March 12 - 18, 2007 Myanmar's first international weekly © Volume 18, No. 358
 
 
 

Broadcasting options expanding

By May Thaw
A City FM staff member rehearses for a new program in Yangon last week. The reach of the popular station extends to most townships in the city. Pic: Hein Latt Aung

AFTER a hard day at work many Myanmar people go home to relax with their families and watch television, with the range of Korean soap operas particularly popular with audiences.

Myanmar is loaded with potential viewing choices – there are three free-to-air channels and two easily accessed satellite channels.

Unfortunately, with so many choices people often argue and fight over what to watch – leading some families to invest in a second television.

“With more programs available on the television channels, Myanmar’s viewers now have more options than before. So the impact of increased competition from satellite providers has had little effect on most people,” said a spokesperson from Myanmar Marketing Research & Development Company (MMRD).

The three free television channels in Myanmar are MRTV, Myawady Television and MRTV-3.

According to MMRD, 70 percent of viewers watch the MRTV and Myawady channels.

The most popular shows in Myanmar are Korean soap operas like “Melody of a River” and a range of reality television programs where people compete to win singing and acting contests.

“I always watch the acting contest on MRTV at 5:30pm and the Korean drama on Myawady television at 7pm but I don’t really have a favourite channel,” said Ma Thandar Hlaing, a final-year English major student at Dagon University.
U Ye Tun, assistant director of MRTV-3, explained the aims of the television stations in Myanmar.

“MRTV, MRTV-3 and MRTV-4 undertake three main duties – to inform, to educate and to entertain the public and broadcast healthy programs,” said U Ye Tun, assistant director of MRTV-3.

MRTV was established in 1981 and was Myanmar’s first channel.
“It has raised public awareness about social responsibility and government policy since 1981,” said one avid watcher, U Htin Aung Thwin.

In addition to Korean dramas, MRTV also broadcasts a number of programs showing Myanmar cultural performances as well as education programs and other entertainment shows.

The role of radio in Myanmar society is also strong and Myanmar radio continues to stream the latest news and entertainment to listeners all over the country.

“It provides Myanmar people with useful information every day. And it educated people for many years before television programs started being broadcast,” said U Khin Maung Aye, a teacher from No(1) Basic Education High School in Hlaing township.

But according to MMRD’s spokesperson, Myanmar’s people are losing interest in the radio as more people switch over to television’s warm fuzzy glow.
Another channel is the military-run Myawady Television, that started in 1995 and provides a twice daily news bulletin; it is also the main provider of Korean soap operas to the waiting public.
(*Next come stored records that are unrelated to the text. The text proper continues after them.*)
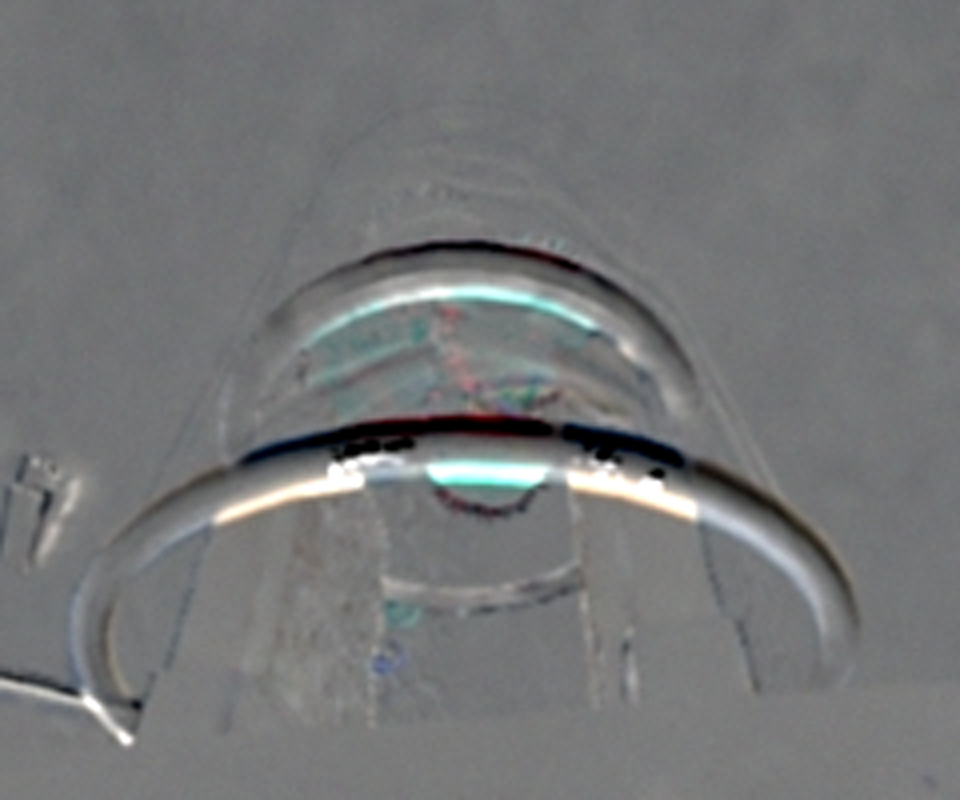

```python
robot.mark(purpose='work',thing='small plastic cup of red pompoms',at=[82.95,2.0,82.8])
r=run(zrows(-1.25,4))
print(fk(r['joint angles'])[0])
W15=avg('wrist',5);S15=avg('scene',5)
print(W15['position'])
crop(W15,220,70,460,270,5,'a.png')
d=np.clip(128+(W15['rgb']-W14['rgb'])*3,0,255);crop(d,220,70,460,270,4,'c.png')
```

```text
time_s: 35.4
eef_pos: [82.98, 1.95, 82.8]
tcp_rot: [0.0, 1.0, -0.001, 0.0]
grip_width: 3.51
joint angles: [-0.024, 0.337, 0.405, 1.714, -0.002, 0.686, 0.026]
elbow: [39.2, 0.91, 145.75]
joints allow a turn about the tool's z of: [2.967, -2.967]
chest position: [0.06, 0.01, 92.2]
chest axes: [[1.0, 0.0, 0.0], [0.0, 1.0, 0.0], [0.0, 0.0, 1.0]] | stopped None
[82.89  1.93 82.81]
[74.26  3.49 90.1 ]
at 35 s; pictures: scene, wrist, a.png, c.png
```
“I get the most satisfaction from Myawady because it has extended it’s broadcasting hours by showing more Korean shows and Myanmar movies on Saturday and Sunday afternoons,” said Ma Khin Thazin, a student from No(4) Basic Education High School in Botahtaung township.

MRTV-3 joined the mix in mid 2001 and gives priority to providing national news for a world audience.

“The objective of MRTV-3 is to present a genuine and correct image of Myanmar to its target audience in foreign lands,” said U Ye Tun, assistant director of MRTV-3.

The channel also presents a range of programs on culture, tourism, arts, business and sports.

And then there is MRTV-4, a channel jointly operated by MRTV and the Forever Group. It started broadcasting in 2004 and airs programs between 7am and 11pm.

Unfortunately, MRTV-4 can only be viewed by people with MMBox satellite receivers, which are also equipped with a hard drive to record video.
U Myint Aung, deputy director of MRTV-4, said viewers could access the satellite network through the digital video broadcasting – terrestrial (DVB-T) receiver, which they call the “Family Receiver”.

“We plan to extend this service to other parts of the country and also lengthen the duration of its programs,” he said.

Viewers who use the Family Receiver and pay the annual fee can also watch the MRTV-5 pay-tv channels, including 5 Movies, 5 Sports, 5 Cartoons, 5 Series, CNN and the Discovery Channel, which are jointly-operated by MRTV.
“The audiences for MRTV-3 and MRTV-4 are smaller than the other channels because they don’t have as much airtime. And MRTV-4 can really only be seen in and around Yangon, not elsewhere in the country,” he said.

The Yangon City Development Committee opened another radio station – City FM – in 2002 to cater for young people between the ages of 18 and 24-years-old.

Programs and the music on City FM are constantly being updated to keep the content fresh. The reach of City FM extends to most townships in Yangon and the station is popular with many listeners.

“I like listening to City FM because it has programs like Star on Line, where audiences can chat with their favourite celebrities,” said third-year physics student Ma Zun Pwint.